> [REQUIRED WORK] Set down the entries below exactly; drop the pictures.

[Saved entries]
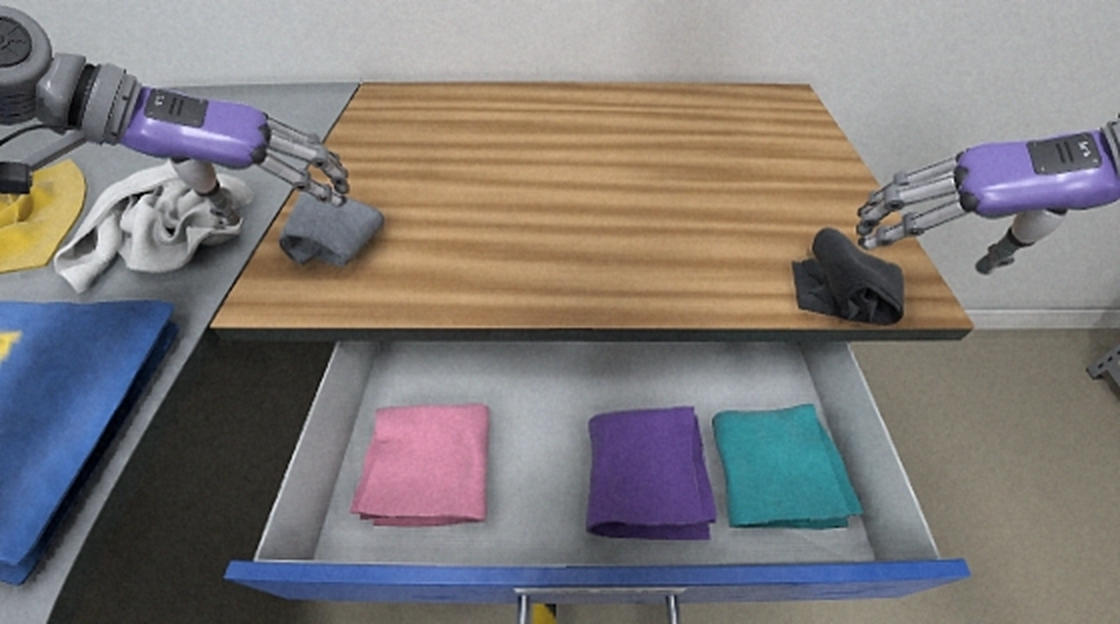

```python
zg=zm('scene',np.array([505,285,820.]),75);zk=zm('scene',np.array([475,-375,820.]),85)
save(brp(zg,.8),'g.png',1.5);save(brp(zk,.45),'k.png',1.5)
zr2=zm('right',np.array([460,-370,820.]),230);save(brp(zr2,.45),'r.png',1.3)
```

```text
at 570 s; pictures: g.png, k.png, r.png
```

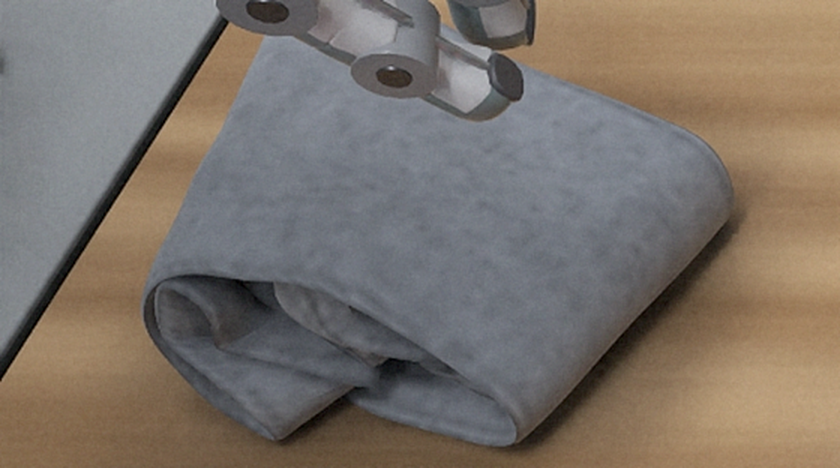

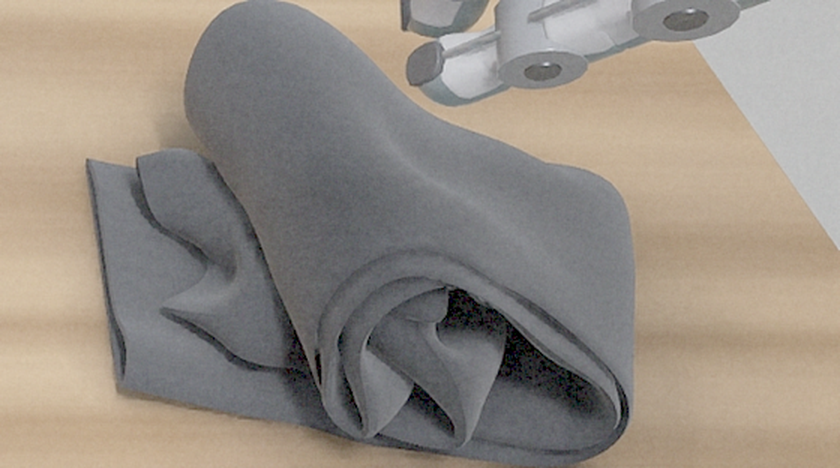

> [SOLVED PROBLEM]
```python
zg=zm('scene',np.array([505,285,820.]),75);zk=zm('scene',np.array([475,-375,820.]),85)
save(brp(zg,.8),'g.png',1.5);save(brp(zk,.45),'k.png',1.5)
zr2=zm('right',np.array([460,-370,820.]),230);save(brp(zr2,.45),'r.png',1.3)
```

```text
at 570 s; pictures: g.png, k.png, r.png
```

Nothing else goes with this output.